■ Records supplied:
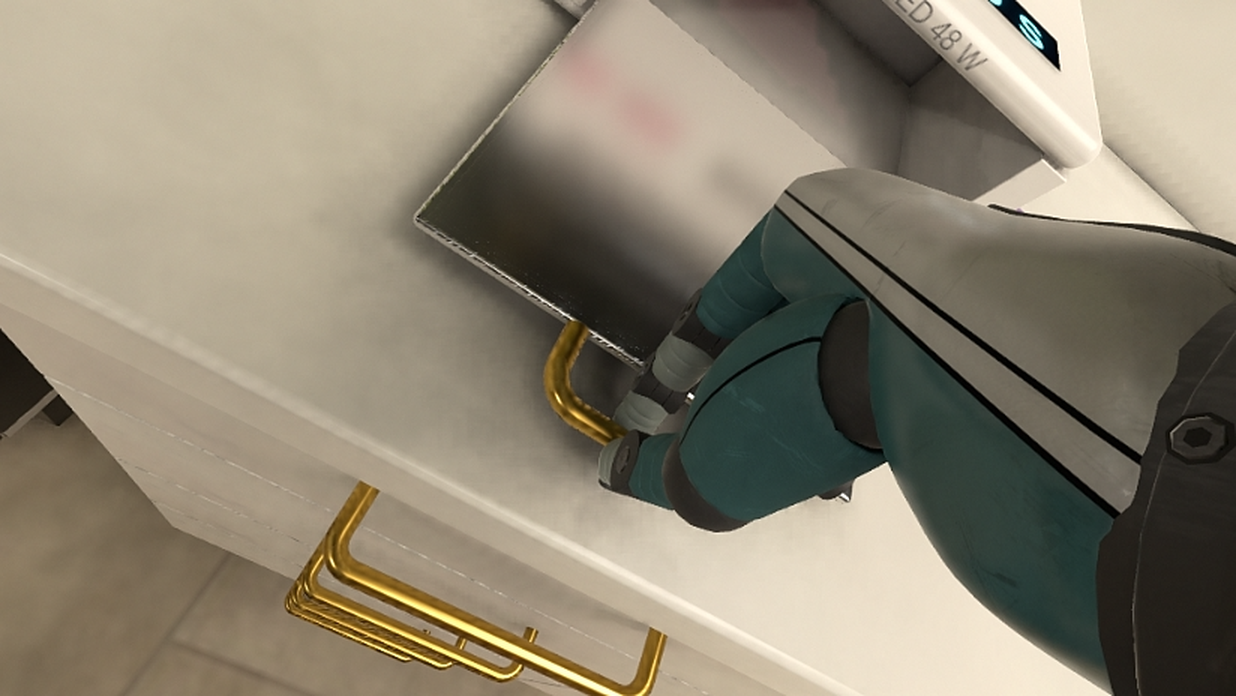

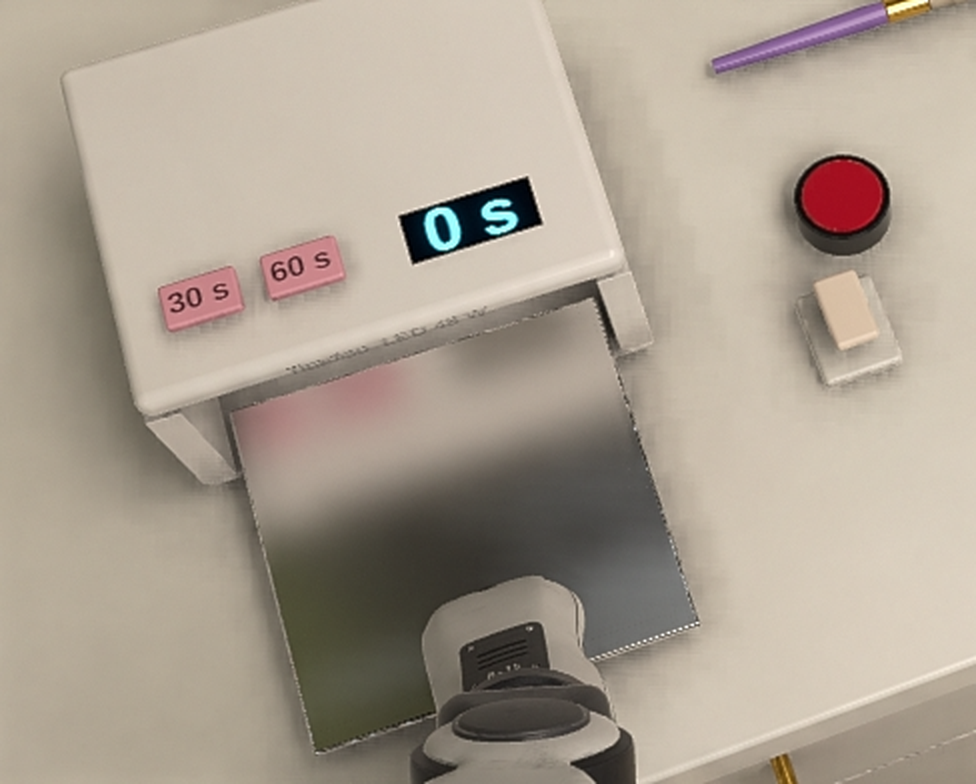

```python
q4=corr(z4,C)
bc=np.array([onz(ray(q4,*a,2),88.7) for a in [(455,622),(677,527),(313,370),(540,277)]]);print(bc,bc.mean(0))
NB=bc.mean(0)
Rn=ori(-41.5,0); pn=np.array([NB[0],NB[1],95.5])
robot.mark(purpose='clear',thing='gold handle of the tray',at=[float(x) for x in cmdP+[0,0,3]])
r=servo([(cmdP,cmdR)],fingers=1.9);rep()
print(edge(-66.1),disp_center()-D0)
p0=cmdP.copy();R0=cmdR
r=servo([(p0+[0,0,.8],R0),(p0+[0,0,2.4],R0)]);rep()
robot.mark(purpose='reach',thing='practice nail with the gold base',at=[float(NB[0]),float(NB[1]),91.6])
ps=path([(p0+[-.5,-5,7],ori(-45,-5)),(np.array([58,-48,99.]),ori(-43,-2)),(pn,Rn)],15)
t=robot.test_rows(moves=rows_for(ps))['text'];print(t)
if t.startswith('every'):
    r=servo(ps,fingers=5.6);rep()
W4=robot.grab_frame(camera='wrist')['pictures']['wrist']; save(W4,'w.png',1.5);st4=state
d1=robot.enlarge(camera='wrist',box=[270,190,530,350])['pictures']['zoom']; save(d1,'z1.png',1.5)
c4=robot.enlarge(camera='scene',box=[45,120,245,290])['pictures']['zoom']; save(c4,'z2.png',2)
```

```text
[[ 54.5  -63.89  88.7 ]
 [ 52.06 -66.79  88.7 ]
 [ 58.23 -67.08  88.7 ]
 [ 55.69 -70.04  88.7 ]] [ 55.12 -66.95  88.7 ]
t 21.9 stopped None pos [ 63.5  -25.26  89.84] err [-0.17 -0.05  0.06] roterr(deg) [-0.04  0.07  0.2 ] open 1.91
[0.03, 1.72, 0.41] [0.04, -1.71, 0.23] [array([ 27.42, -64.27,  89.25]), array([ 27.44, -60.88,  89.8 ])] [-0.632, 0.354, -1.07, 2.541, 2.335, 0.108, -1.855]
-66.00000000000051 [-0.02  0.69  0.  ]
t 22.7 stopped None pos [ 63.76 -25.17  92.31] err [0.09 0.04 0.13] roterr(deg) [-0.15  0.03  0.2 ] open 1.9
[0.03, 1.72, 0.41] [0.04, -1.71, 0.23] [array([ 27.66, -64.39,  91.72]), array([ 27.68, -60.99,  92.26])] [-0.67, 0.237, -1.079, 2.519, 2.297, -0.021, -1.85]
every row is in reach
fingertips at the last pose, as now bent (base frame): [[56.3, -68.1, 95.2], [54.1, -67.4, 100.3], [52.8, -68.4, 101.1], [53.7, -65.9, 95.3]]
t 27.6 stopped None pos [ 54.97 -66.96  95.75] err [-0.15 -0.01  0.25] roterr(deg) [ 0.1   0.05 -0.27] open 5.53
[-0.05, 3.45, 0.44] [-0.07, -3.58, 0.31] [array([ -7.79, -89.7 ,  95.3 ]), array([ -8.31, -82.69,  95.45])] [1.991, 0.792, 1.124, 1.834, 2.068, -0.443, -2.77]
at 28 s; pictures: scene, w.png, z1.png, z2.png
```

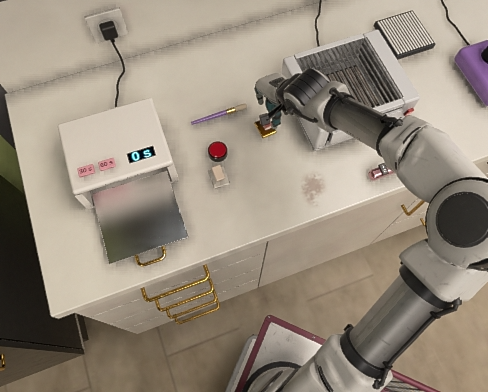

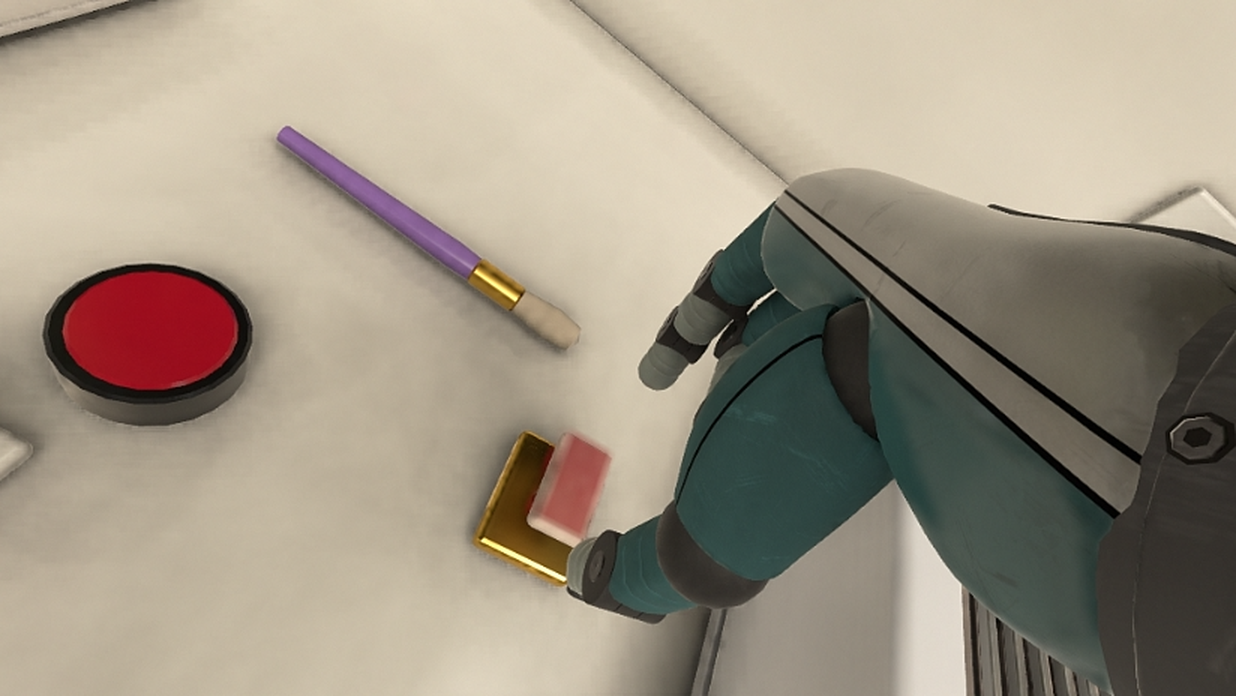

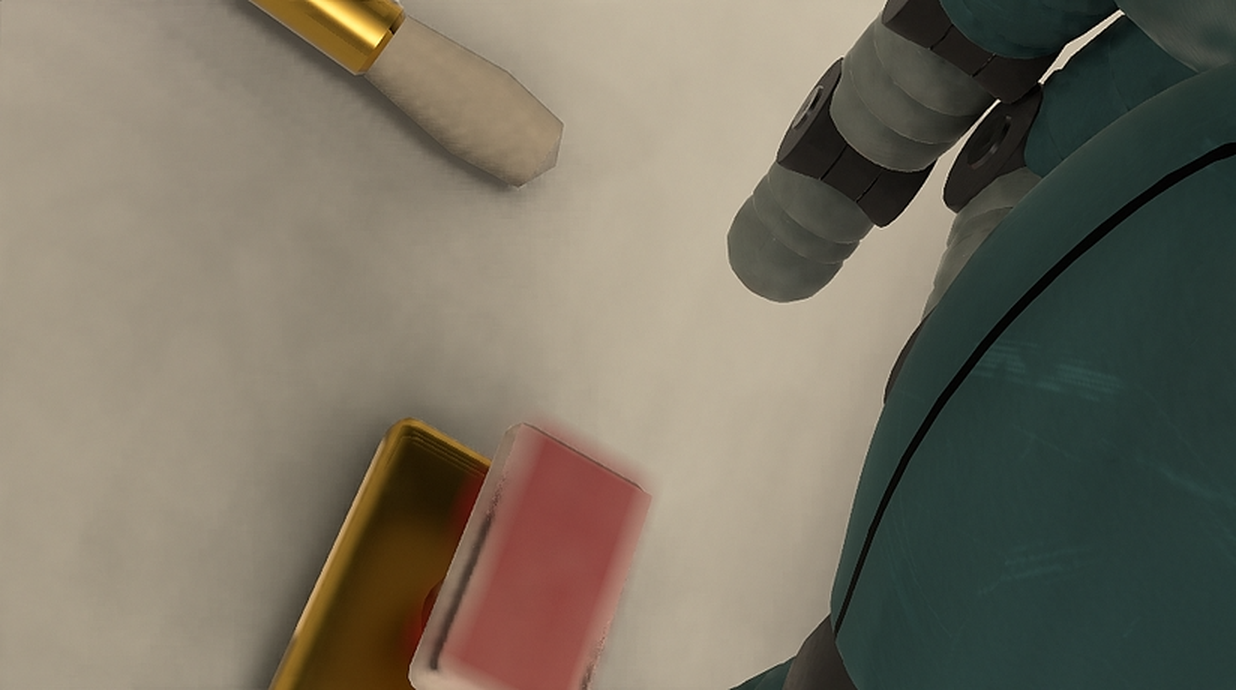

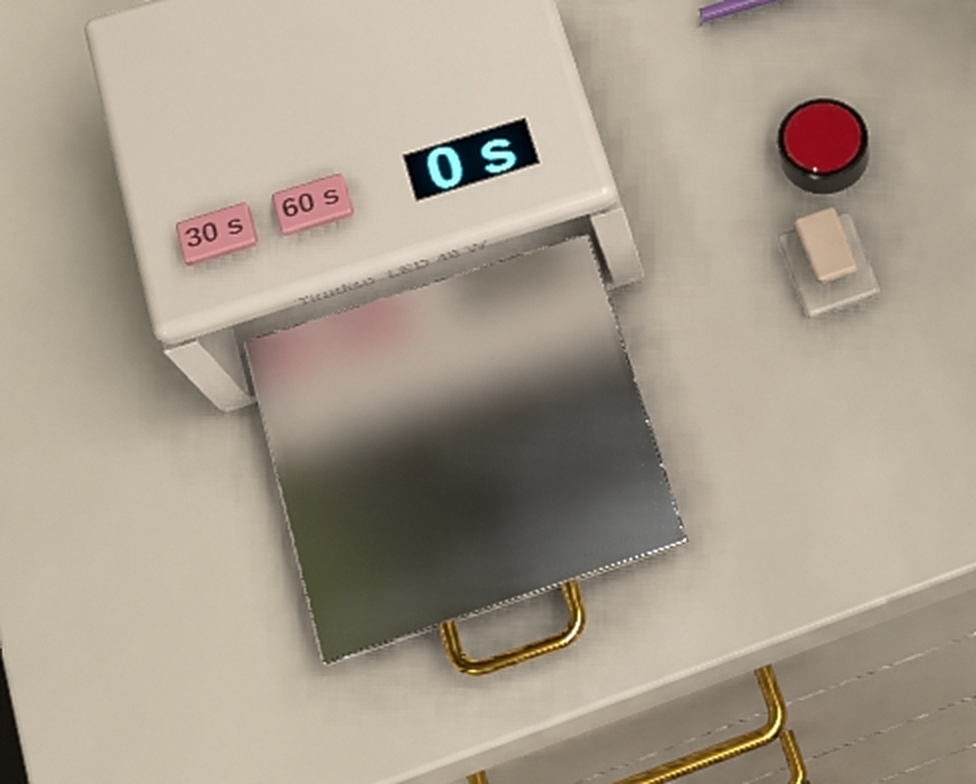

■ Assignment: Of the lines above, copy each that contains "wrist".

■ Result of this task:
W4=robot.grab_frame(camera='wrist')['pictures']['wrist']; save(W4,'w.png',1.5);st4=state
d1=robot.enlarge(camera='wrist',box=[270,190,530,350])['pictures']['zoom']; save(d1,'z1.png',1.5)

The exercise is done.